Multiple tempering: Perform at least two tempering cycles to ensure microstructural stability
Preparatory repeated nitriding: Perform 3-4 nitriding treatments prior to use to achieve a nitride layer thickness of 0.15-0.20 mm.
Consider advanced coatings: For precision dies, CVD/PVD coatings may be attempted.
Scientific use system:
Strictly implement the die preheating system;
Control the extrusion speed ≤25 mm/s;
Adopt a low-high-low stepwise usage intensity;
Avoid extreme temperature fluctuations and alternating loads.

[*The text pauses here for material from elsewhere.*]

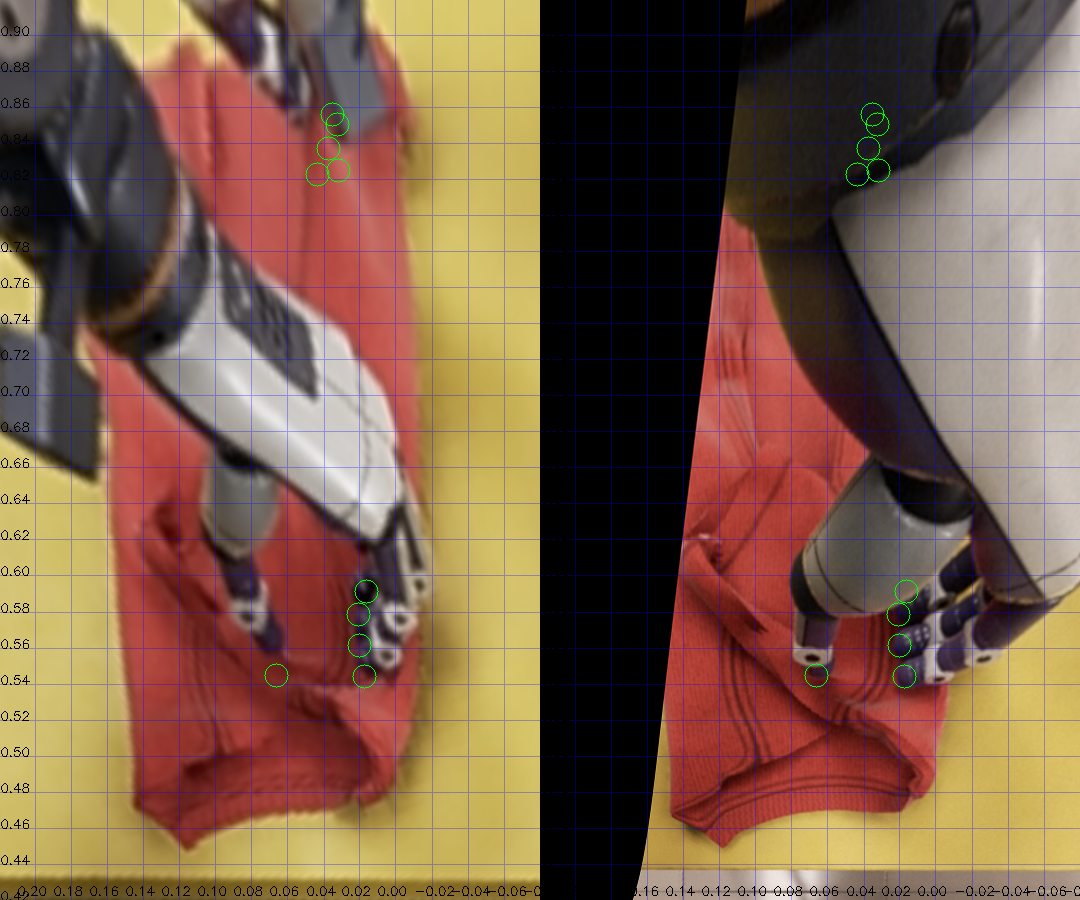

Regular nitriding maintenance: Perform nitriding again after a certain service cycle to restore surface hardness.
Timely die repair: Address minor wear or deformation promptly to prevent defect propagation.
Operating Condition Optimization:
Water-cooled or nitrogen-cooled dies were employed;
Ensure adequate lubrication to reduce friction;
Optimize extrusion temperature and extrusion ratio to reduce die load.
Establish die archives: Record materials, heat treatment processes, usage frequency and repair history for each set of dies.
Prediction: Based on the Archard Wear Model and Finite Element Analysis, predict the remaining of die life
Scrap criteria: Establish clear die scrap criteria, including dimensional tolerance and crack depth.
Failure Analysis: Systematic analysis of early failure of dies to find out the cause and improve.